Nice to see that reply, saves me asking the question about pubs being in one local area but different Postal Districts

Conrad
16-03-2011, 15:24
Nice to see that reply, saves me asking the question about pubs being in one local area but different Postal Districts
Yeah I guess the easiest way to look at this is that we get to set the postal district and can police it at that level and below that we let those who actually know what they are on about set it (and argue about it ;)).

ROBCamra
16-03-2011, 17:11
Right, I think I've completed all the open pubs in Rochdale, Oldham & Ashton U Lyne and their surrounding areas.

Now all we need is some reviews for the last two. I may have to go on an excursion sometime soon. :cheers:

Oggwyn Trench
16-03-2011, 19:02
Had a tidy up of the Wirral , will look at Birkenhead and surroundings later in the week , will i get away with marking Birkenhead Centre as Hellmand Province:D

oldboots
16-03-2011, 19:52
Had a tidy up of the Wirral , will look at Birkenhead and surroundings later in the week , will i get away with marking Birkenhead Centre as Hellmand Province:D

Shame on you, I think that's doing a dis-service to the place,



Hellmand I mean



Birkenhead's not twinned with Hellmand but haven't they got a suicide pact ?

Conrad
17-03-2011, 14:50
Oi, my Dad used to live in Birkenhead, right up until the day he died .....

Yeah, ok, I take your point.

Oggwyn Trench
17-03-2011, 20:18
Now done Birkenhead , Wallasey and Prenton , it will probally need a few admendments once its all approved as a few areas cross the postal districts . Done Wrexham as well , pretty easy compared to Birkenhead etc

ROBCamra
18-03-2011, 09:56
Well I think I've now finished Manchester.

Now to finish Bury, Bolton & Salford and start Stockport & Altrincham.

I may be gone some time. :p

Conrad
18-03-2011, 12:52
Well a week in and can I just say what an amazing response.

In general people seem relatively comfortable with this release, and where people haven't enjoyed it they seem willing to give it a chance. So it is an update that has left me quite positive. And thanks for the patience of those who wanted to update areas but held off for this update.

Also just a :notworthy: to all the extensive work of members cleaning up all the areas I was expecting a rush, but the amount of effort everyone has put in is incredible and has I believe made the site far more informative.

Farway
18-03-2011, 14:36
Well I think I've now finished Manchester.

Now to finish Bury, Bolton & Salford and start Stockport & Altrincham.



I am in awe at this, I thought my tinkering around Portsmouth would be longish job, given lack of my speed, but well done ROB for this one

Al 10000
18-03-2011, 16:59
I would just like to say i do like the new system and when you put the effort into sorting cities and towns out i have found the outcome is very good.

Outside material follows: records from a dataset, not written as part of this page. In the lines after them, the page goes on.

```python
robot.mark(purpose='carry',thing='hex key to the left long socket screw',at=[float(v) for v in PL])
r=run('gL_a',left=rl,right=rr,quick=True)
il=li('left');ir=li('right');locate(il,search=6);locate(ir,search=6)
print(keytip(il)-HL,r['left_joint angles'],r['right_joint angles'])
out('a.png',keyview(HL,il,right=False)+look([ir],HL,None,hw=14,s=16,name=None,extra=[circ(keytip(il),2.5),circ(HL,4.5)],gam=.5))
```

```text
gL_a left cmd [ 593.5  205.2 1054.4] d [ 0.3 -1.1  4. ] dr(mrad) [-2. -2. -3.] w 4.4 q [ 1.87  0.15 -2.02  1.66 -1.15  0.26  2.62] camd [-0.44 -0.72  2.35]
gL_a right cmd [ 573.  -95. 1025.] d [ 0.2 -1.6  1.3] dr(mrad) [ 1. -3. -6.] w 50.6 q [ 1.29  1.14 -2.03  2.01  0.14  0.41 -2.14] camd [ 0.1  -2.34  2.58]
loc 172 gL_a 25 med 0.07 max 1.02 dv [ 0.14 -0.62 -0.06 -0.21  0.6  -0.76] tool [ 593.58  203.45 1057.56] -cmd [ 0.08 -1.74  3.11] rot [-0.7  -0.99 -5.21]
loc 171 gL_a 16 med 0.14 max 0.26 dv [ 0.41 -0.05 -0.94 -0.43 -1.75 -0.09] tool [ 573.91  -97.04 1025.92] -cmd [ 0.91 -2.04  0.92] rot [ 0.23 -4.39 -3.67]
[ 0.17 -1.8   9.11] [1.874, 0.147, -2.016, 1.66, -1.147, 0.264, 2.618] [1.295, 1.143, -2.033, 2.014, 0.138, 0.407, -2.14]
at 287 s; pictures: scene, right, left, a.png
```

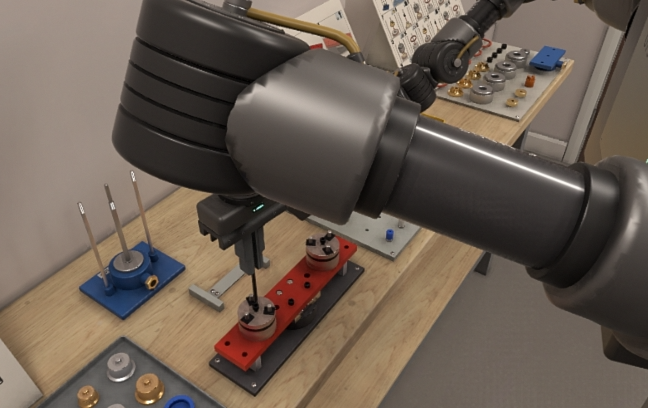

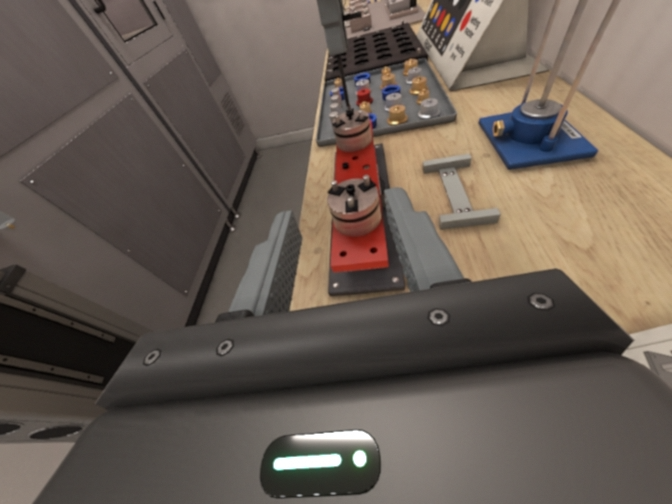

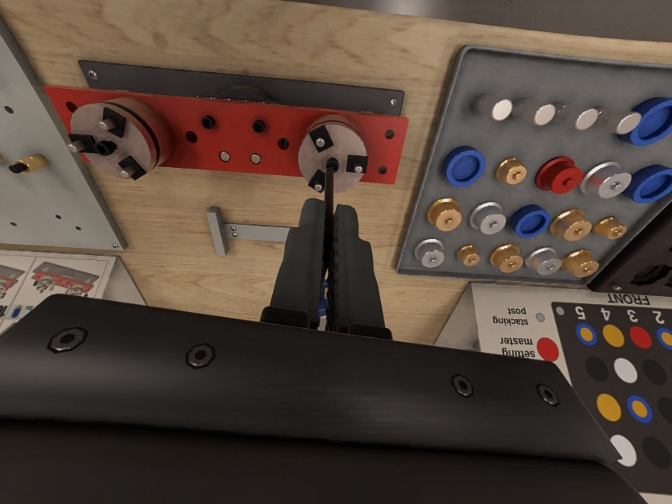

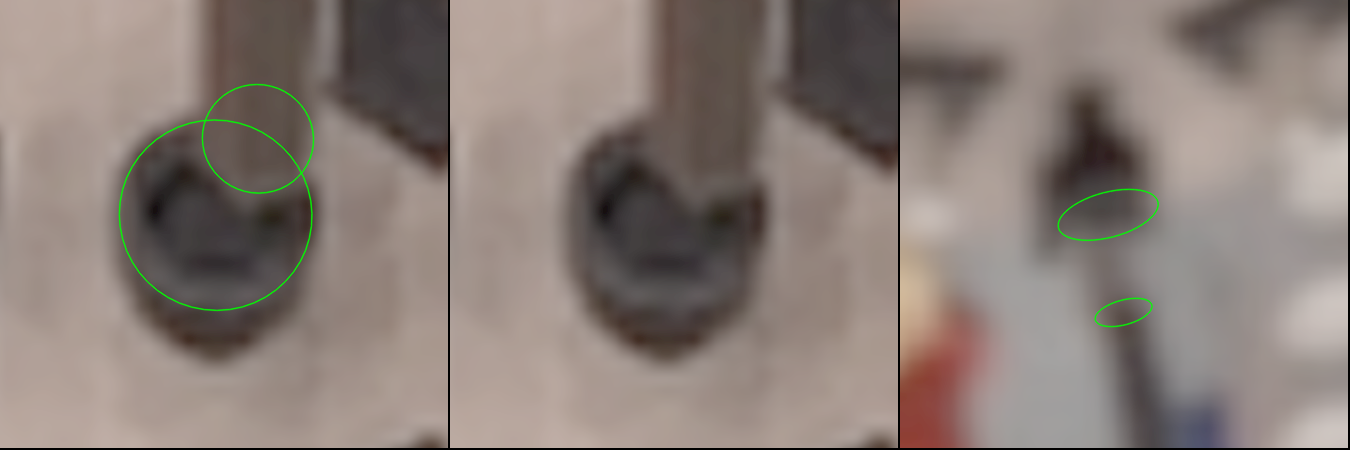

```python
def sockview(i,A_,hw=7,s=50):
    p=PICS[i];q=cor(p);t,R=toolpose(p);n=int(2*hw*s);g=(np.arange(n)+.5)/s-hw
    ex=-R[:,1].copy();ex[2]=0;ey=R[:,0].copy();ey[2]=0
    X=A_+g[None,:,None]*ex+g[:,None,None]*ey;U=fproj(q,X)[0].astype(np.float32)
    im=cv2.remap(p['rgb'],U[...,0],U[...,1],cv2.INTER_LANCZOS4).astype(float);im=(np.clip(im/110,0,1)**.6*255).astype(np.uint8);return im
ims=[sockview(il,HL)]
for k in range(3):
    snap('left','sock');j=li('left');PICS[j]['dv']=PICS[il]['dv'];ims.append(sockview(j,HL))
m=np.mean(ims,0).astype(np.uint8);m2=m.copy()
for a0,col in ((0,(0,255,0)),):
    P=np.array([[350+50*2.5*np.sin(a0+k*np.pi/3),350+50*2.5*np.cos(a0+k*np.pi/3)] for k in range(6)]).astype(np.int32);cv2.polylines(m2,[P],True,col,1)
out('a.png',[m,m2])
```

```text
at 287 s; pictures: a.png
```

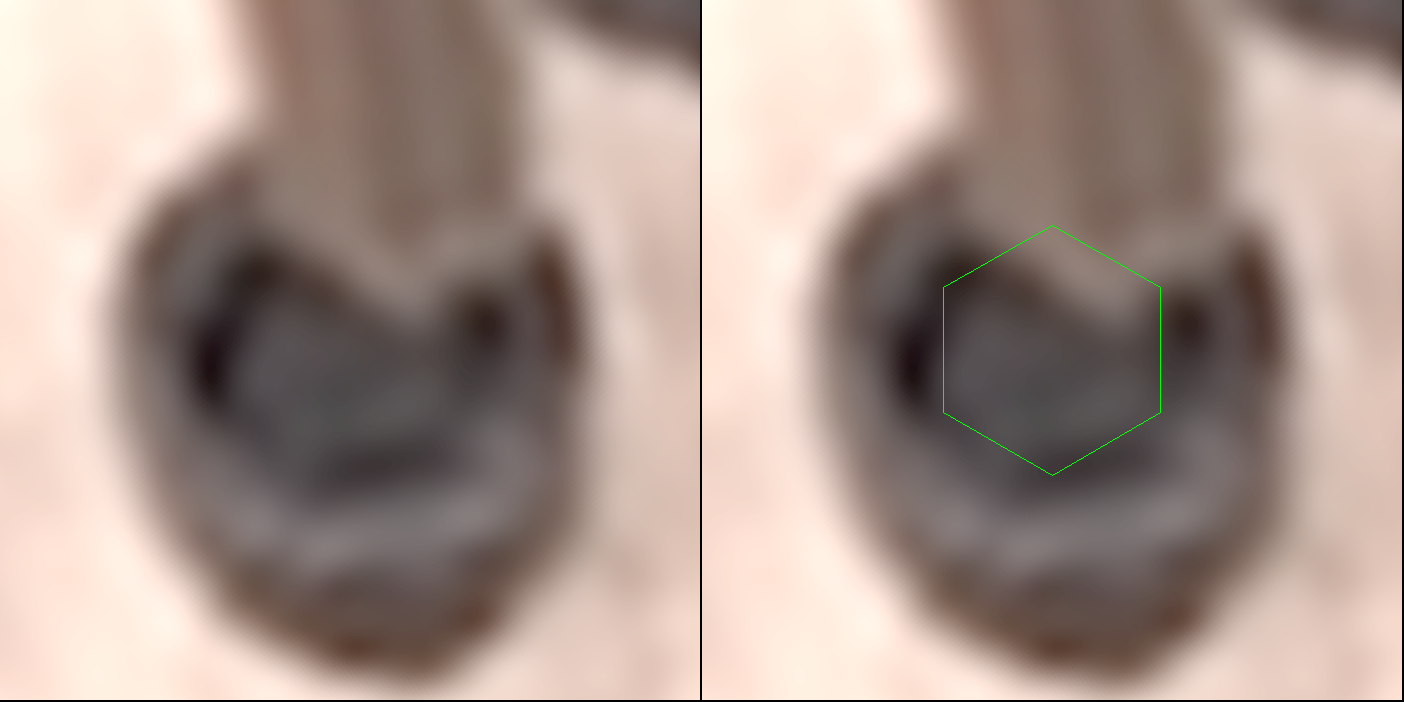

At the start of this thread i asked about seperating towns from the villages but i have decided to start doing this myself so far i have sorted out Beverley, Buxton, Bridport, Ilkeston, and Nantwich,all i do is add Town to the list then do this for every pub in that town then if anyone wants to just view pubs in that town you just click on the town button.

I am hoping to do this for as many towns as possible but i was hoping i could get some help in doing this as it is a very big task to do on my own this is why my reviews have almost ground to an halt.

Thanks Alan

ROBCamra
18-03-2011, 17:00
Ok, this is now out and able to be used.

Let me know what you think and if you have any questions.

Conrad,

I've just noticed that if I look at "My Contributions" it tells me how many pubs I've contributed to including the ones I've amended the Coverage for. However there isn't any coloured block next to the pub name to show what the contribution was.

i.e it says RobCamra has conributed no photo's, hasn't amended the map point, hasn't reviewed etc. which looks a little strange.

Is this going to be added in a later release, or is it just a glitch? :cheers:

Conrad
18-03-2011, 17:51
Conrad,

I've just noticed that if I look at "My Contributions" it tells me how many pubs I've contributed to including the ones I've amended the Coverage for. However there isn't any coloured block next to the pub name to show what the contribution was.

i.e it says RobCamra has conributed no photo's, hasn't amended the map point, hasn't reviewed etc. which looks a little strange.

Is this going to be added in a later release, or is it just a glitch? :cheers:
It is a bug really. It relates to the way we do those user pages, really I need to give some serious thought to how to sort them out.

My feeling is that you don't really care to see how a user has sorted an area, so exclude them from that view when I get to it?

Conrad
18-03-2011, 17:57
Ok, a minor tweak.

It is a toy for those of you who are trying to clear out these postal districts. It is a view of pubs that are not yet covered. So 2 examples:
Birmingham (http://www.pubsgalore.co.uk/townsu/birmingham/west-midlands/) (Andy Ven is a nutter :))
Liverpool (http://www.pubsgalore.co.uk/townsu/liverpool/merseyside/) (A work in progress)

To see the link to this version I have to give you permissions, this is just so that it doesn't confuse people who don't know what is going on. I have arbitrarily handed it out to members I think will be interested, but just ask if you want it.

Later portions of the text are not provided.